I'm trying to understand this paper.
I'm having trouble with a least squares problem.
In the paper, equation (4) is
$ E^2 = \sum_{r\in R}{\sum_{c \in C}{[ \alpha r + \beta c + \gamma - I(r,c)]^2 }} $
This represents a least squares fit of a line to some data (in this case, an image I).
$\alpha$ and $\beta$ represent the co-efficients of the line, and $\gamma$ represents Gaussian noise.
The aim is to choose $\alpha$ and $\beta$ so as to minimize the error E.
The paper lists the solutions as
$\alpha = \frac{\sum_{r,c}{rI(r,c)}}{\sum_{r,c}{r^2}}$
and
$\beta = \frac{\sum_{r,c}{cI(r,c)}}{\sum_{r,c}{c^2}}$
I think I have missed something in the derivation.
I have tried differentiating and setting the result to zero, ie:
$\frac{\partial E}{\partial \alpha} = 0$ and $\frac{\partial E}{\partial \beta} = 0$
but I get
$\alpha = \frac{\sum_{r,c}{[rI(r,c) - \beta rc - \gamma r]}}{\sum_{r,c}{r^2}}$
and
$\beta = \frac{\sum_{r,c}{[cI(r,c) - \alpha rc - \gamma c]}}{\sum_{r,c}{c^2}}$
As for the variances and covariance listed in (7), (8) and (9) I haven't the foggiest clue where they came from.
Any help in understanding these would be much appreciated.

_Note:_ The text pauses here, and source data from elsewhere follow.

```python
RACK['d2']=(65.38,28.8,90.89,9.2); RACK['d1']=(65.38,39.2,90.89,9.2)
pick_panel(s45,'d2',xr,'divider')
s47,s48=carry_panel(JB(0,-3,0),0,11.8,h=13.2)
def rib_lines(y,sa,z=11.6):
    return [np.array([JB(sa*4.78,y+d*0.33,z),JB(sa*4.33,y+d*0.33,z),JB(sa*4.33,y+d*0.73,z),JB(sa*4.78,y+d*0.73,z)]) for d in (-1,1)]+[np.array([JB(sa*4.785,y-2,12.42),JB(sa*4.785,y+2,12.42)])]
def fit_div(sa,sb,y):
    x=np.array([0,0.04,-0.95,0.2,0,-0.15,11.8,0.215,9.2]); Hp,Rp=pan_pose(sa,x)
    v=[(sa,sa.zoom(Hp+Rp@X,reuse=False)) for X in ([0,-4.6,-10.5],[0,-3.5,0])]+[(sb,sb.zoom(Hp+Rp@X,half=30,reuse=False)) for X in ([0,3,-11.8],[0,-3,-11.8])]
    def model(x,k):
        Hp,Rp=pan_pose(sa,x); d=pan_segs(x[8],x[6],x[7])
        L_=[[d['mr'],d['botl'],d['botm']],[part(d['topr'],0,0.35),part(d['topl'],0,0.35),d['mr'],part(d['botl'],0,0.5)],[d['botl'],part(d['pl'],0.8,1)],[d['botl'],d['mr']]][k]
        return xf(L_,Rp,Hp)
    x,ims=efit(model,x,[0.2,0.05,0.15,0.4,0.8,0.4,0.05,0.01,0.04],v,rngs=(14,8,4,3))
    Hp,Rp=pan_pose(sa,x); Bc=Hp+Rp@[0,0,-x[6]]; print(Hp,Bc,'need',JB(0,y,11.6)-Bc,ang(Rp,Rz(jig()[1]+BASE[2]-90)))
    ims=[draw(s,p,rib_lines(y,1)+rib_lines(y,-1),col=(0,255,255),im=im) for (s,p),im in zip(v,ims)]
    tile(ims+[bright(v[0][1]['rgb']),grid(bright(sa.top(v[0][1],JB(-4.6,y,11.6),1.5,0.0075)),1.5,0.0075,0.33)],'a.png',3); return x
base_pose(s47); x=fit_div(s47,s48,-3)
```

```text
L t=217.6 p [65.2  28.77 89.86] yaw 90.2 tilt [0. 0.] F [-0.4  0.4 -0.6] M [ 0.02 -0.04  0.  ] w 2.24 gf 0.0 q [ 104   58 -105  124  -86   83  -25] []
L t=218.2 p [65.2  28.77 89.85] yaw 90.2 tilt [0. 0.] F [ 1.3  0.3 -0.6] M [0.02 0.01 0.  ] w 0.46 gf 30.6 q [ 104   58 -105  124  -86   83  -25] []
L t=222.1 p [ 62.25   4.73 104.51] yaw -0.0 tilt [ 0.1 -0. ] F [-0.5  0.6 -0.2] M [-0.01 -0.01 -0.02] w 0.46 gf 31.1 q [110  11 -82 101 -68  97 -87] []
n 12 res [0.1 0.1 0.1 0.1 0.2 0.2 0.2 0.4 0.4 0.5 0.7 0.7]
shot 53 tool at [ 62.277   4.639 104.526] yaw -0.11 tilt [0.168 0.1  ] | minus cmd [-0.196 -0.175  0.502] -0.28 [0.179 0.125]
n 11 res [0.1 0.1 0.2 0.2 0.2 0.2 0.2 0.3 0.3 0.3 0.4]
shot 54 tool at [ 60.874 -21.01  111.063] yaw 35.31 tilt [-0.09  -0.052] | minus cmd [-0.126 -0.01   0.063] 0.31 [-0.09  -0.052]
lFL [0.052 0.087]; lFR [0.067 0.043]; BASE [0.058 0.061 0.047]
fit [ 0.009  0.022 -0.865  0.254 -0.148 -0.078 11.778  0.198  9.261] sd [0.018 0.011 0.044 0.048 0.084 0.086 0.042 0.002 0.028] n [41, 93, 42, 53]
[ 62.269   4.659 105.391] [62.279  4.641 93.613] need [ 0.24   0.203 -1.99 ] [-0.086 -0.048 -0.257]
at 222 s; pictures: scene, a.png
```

I found this paper by the same author where more explanation is given.
The trick was that the author chose a convenient coordinate system where adding up the co-ordinate values sums to zero. (ie: like -3 + -2 + -1 + 0 + 1 + 2 + 3 = 0)
so
$ \sum_{r \in R}{r} = \sum_{c \in C}{c} = 0 $
The same can be done for the $\sum_{r, c}{rc}$ term as this is also zero now.
So that is what happens to those extra terms in my solution, they become zero.